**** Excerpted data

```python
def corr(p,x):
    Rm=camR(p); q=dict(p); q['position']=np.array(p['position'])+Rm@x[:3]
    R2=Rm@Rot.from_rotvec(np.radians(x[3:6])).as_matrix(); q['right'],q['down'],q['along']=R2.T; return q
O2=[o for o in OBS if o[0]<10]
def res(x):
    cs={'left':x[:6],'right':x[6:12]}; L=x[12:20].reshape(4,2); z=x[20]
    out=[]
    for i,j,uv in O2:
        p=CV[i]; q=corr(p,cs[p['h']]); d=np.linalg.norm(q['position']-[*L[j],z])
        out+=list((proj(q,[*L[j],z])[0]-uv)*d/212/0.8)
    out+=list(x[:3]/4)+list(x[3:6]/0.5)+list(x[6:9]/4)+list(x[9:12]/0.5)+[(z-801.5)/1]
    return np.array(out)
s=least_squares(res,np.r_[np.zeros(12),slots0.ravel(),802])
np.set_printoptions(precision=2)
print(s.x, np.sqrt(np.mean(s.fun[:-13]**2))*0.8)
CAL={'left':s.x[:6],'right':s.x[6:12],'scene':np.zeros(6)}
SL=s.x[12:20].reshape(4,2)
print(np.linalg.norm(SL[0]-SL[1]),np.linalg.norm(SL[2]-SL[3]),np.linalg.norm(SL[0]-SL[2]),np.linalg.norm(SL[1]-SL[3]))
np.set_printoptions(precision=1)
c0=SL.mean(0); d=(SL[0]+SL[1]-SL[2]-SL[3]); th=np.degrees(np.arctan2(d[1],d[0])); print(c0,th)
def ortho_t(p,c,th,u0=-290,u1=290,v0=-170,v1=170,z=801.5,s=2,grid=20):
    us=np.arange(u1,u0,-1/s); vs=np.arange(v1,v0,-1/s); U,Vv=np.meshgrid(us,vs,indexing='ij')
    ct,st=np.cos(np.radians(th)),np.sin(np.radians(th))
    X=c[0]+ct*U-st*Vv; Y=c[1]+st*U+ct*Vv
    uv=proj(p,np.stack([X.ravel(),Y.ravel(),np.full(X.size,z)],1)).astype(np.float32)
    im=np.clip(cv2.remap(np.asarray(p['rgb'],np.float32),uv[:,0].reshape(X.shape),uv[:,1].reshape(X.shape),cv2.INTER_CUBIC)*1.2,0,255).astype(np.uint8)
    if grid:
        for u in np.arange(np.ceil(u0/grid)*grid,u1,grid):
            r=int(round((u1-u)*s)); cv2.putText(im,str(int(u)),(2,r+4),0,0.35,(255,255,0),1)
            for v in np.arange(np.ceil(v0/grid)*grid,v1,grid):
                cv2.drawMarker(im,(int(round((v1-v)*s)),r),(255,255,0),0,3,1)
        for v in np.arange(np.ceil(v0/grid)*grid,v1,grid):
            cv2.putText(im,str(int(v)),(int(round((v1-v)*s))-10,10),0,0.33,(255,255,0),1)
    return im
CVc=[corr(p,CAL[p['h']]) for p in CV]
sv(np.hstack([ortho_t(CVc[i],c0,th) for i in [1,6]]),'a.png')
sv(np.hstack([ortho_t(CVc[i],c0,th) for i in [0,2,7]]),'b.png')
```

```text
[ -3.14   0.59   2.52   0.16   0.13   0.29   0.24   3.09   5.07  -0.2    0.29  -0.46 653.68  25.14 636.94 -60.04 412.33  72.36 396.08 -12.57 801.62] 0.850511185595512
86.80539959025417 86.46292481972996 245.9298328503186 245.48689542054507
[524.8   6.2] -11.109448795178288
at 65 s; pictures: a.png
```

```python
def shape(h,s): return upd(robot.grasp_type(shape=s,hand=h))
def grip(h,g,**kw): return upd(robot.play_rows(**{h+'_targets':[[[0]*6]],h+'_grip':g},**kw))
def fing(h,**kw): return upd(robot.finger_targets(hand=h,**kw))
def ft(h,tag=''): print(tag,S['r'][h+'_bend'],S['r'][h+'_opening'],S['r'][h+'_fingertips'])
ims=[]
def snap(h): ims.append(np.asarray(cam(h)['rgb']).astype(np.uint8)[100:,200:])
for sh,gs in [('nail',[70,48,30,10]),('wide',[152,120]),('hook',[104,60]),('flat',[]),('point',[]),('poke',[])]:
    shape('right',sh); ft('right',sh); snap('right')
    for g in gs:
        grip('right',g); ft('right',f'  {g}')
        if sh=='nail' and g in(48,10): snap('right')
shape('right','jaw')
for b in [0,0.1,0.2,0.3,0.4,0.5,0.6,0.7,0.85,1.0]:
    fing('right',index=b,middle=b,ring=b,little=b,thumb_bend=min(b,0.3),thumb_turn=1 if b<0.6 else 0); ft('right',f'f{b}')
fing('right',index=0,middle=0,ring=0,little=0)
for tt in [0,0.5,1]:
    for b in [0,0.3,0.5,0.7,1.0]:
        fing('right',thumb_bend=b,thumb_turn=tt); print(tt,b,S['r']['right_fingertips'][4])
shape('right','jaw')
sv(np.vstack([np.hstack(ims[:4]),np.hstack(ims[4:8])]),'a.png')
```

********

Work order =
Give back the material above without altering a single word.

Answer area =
```python
def corr(p,x):
    Rm=camR(p); q=dict(p); q['position']=np.array(p['position'])+Rm@x[:3]
    R2=Rm@Rot.from_rotvec(np.radians(x[3:6])).as_matrix(); q['right'],q['down'],q['along']=R2.T; return q
O2=[o for o in OBS if o[0]<10]
def res(x):
    cs={'left':x[:6],'right':x[6:12]}; L=x[12:20].reshape(4,2); z=x[20]
    out=[]
    for i,j,uv in O2:
        p=CV[i]; q=corr(p,cs[p['h']]); d=np.linalg.norm(q['position']-[*L[j],z])
        out+=list((proj(q,[*L[j],z])[0]-uv)*d/212/0.8)
    out+=list(x[:3]/4)+list(x[3:6]/0.5)+list(x[6:9]/4)+list(x[9:12]/0.5)+[(z-801.5)/1]
    return np.array(out)
s=least_squares(res,np.r_[np.zeros(12),slots0.ravel(),802])
np.set_printoptions(precision=2)
print(s.x, np.sqrt(np.mean(s.fun[:-13]**2))*0.8)
CAL={'left':s.x[:6],'right':s.x[6:12],'scene':np.zeros(6)}
SL=s.x[12:20].reshape(4,2)
print(np.linalg.norm(SL[0]-SL[1]),np.linalg.norm(SL[2]-SL[3]),np.linalg.norm(SL[0]-SL[2]),np.linalg.norm(SL[1]-SL[3]))
np.set_printoptions(precision=1)
c0=SL.mean(0); d=(SL[0]+SL[1]-SL[2]-SL[3]); th=np.degrees(np.arctan2(d[1],d[0])); print(c0,th)
def ortho_t(p,c,th,u0=-290,u1=290,v0=-170,v1=170,z=801.5,s=2,grid=20):
    us=np.arange(u1,u0,-1/s); vs=np.arange(v1,v0,-1/s); U,Vv=np.meshgrid(us,vs,indexing='ij')
    ct,st=np.cos(np.radians(th)),np.sin(np.radians(th))
    X=c[0]+ct*U-st*Vv; Y=c[1]+st*U+ct*Vv
    uv=proj(p,np.stack([X.ravel(),Y.ravel(),np.full(X.size,z)],1)).astype(np.float32)
    im=np.clip(cv2.remap(np.asarray(p['rgb'],np.float32),uv[:,0].reshape(X.shape),uv[:,1].reshape(X.shape),cv2.INTER_CUBIC)*1.2,0,255).astype(np.uint8)
    if grid:
        for u in np.arange(np.ceil(u0/grid)*grid,u1,grid):
            r=int(round((u1-u)*s)); cv2.putText(im,str(int(u)),(2,r+4),0,0.35,(255,255,0),1)
            for v in np.arange(np.ceil(v0/grid)*grid,v1,grid):
                cv2.drawMarker(im,(int(round((v1-v)*s)),r),(255,255,0),0,3,1)
        for v in np.arange(np.ceil(v0/grid)*grid,v1,grid):
            cv2.putText(im,str(int(v)),(int(round((v1-v)*s))-10,10),0,0.33,(255,255,0),1)
    return im
CVc=[corr(p,CAL[p['h']]) for p in CV]
sv(np.hstack([ortho_t(CVc[i],c0,th) for i in [1,6]]),'a.png')
sv(np.hstack([ortho_t(CVc[i],c0,th) for i in [0,2,7]]),'b.png')
```

```text
[ -3.14   0.59   2.52   0.16   0.13   0.29   0.24   3.09   5.07  -0.2    0.29  -0.46 653.68  25.14 636.94 -60.04 412.33  72.36 396.08 -12.57 801.62] 0.850511185595512
86.80539959025417 86.46292481972996 245.9298328503186 245.48689542054507
[524.8   6.2] -11.109448795178288
at 65 s; pictures: a.png
```

```python
def shape(h,s): return upd(robot.grasp_type(shape=s,hand=h))
def grip(h,g,**kw): return upd(robot.play_rows(**{h+'_targets':[[[0]*6]],h+'_grip':g},**kw))
def fing(h,**kw): return upd(robot.finger_targets(hand=h,**kw))
def ft(h,tag=''): print(tag,S['r'][h+'_bend'],S['r'][h+'_opening'],S['r'][h+'_fingertips'])
ims=[]
def snap(h): ims.append(np.asarray(cam(h)['rgb']).astype(np.uint8)[100:,200:])
for sh,gs in [('nail',[70,48,30,10]),('wide',[152,120]),('hook',[104,60]),('flat',[]),('point',[]),('poke',[])]:
    shape('right',sh); ft('right',sh); snap('right')
    for g in gs:
        grip('right',g); ft('right',f'  {g}')
        if sh=='nail' and g in(48,10): snap('right')
shape('right','jaw')
for b in [0,0.1,0.2,0.3,0.4,0.5,0.6,0.7,0.85,1.0]:
    fing('right',index=b,middle=b,ring=b,little=b,thumb_bend=min(b,0.3),thumb_turn=1 if b<0.6 else 0); ft('right',f'f{b}')
fing('right',index=0,middle=0,ring=0,little=0)
for tt in [0,0.5,1]:
    for b in [0,0.3,0.5,0.7,1.0]:
        fing('right',thumb_bend=b,thumb_turn=tt); print(tt,b,S['r']['right_fingertips'][4])
shape('right','jaw')
sv(np.vstack([np.hstack(ims[:4]),np.hstack(ims[4:8])]),'a.png')
```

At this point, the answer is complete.